El padre Juan Pequeño pensó: «Tengo que ser igual que los ángeles, que no hacen nada, y viven contemplando la gloria de Dios.» Aquella noche, abandonó el monasterio de Sceta y se fue al desierto. Una semana después, volvió al convento. El hermano portero lo escuchó llamar a la puerta, y preguntó quién era. -Soy el padre Juan -respondió-. Tengo hambre. -No puede ser -dijo el hermano portero-. El padre Juan está en el desierto, convirtiéndose en ángel. Ya no tiene hambre, y no necesita trabajar para mantenerse. -Perdona mi orgullo -respondió el padre Juan-. Los ángeles ayudan a los hombres. Ése es su trabajo, y por eso contemplan la gloria de Dios. Yo puedo contemplar la misma gloria, haciendo mi trabajo diario. Oyendo las palabras de humildad, el hermano portero abrió la puerta del convento.

De todas las poderosas armas de destrucción que el hombre ha sido capaz de inventar, la más terrible, y la más cobarde, es la palabra. Los puñales y las armas de fuego dejan vestigios de sangre. Las bombas hacen temblar edificios y calles. Los venenos acaban siendo detectados. Dice el maestro: La palabra consigue destruir sin pistas. Niños condicionados durante años por los padres, hombres criticados sin piedad, mujeres sistemáticamente humilladas por comentarios de sus maridos. Fieles alejados de la religión por aquellos que se juzgan capaces de interpretar la voz de Dios. Intenta ver si tú estás utilizando esta arma. Intenta ver si estás utilizando esta arma contra ti mismo. Y no permitas ninguna de las dos cosas.

Williams intenta describir una situación muy curiosa: «Vamos a imaginar que la vida es perfecta. Estás en un mundo perfecto, con personas perfectas, que tienen todo lo que quieren, en el que todo el mundo lo hace todo correctamente, en el momento oportuno. En este mundo tienes todo lo que deseas, sólo lo que deseas, exactamente como lo soñaste. Y puedes vivir cuantos años quieras. «Imagina que, después de cien o de doscientos años, te sientas en un banco inmaculadamente limpio, ante un paisaje magnífico, y piensas: "¡Qué aburrido! ¡Falta emoción!"»En ese momento, ves un botón rojo delante de ti, que dice: "¡SORPRESA!" «Después de considerar todo lo que esta palabra significa, ¿pulsas el botón? ¡Claro!

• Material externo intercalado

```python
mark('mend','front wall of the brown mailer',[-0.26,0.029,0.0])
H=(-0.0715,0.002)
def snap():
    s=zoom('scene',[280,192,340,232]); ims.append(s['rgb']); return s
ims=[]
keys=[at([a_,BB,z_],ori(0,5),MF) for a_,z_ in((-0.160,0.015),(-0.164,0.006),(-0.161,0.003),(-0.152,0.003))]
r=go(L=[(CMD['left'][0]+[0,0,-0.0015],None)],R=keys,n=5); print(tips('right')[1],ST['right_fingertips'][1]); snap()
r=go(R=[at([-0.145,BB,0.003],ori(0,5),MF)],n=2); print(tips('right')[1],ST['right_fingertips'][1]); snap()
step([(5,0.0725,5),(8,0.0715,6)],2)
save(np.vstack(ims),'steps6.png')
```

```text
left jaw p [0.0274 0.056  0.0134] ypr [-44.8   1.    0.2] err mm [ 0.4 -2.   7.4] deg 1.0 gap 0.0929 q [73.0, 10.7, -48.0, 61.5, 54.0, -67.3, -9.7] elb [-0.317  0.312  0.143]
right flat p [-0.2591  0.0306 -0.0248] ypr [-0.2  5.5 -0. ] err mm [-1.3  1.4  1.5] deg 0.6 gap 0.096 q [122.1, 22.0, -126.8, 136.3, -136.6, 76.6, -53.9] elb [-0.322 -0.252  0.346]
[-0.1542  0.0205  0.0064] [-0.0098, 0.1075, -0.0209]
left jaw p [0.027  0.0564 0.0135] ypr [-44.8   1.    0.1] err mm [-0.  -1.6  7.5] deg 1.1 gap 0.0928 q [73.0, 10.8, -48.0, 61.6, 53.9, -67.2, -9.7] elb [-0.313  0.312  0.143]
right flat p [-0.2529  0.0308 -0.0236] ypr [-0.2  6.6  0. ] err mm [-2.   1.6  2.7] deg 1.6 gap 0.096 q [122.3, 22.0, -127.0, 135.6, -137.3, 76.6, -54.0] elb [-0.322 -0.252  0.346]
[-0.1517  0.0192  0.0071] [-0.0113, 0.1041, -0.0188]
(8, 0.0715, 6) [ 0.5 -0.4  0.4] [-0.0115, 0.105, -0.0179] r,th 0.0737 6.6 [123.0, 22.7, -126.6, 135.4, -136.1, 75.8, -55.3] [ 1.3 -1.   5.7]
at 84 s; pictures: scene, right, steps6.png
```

Entonces entras por un túnel negro, y sales al mundo en el que estás viviendo en este momento.»

Una leyenda del desierto cuenta la historia de un hombre que iba a mudarse de oasis, y comenzó a cargar su camello. Puso encima de él las alfombras, los utensilios de cocina, los baúles de ropa, y el camello lo aguantaba todo. Al salir, se acordó de una linda pluma azul que su padre le había regalado. Decidió cogerla, y la puso sobre el camello. En ese momento, el animal se derrumbó con el peso, y murió. «Mi camello no aguantó el peso de una pluma», debió de pensar el hombre. A veces pensamos lo mismo de nuestro prójimo, sin entender que nuestra broma puede haber sido la gota que colmó el vaso del sufrimiento.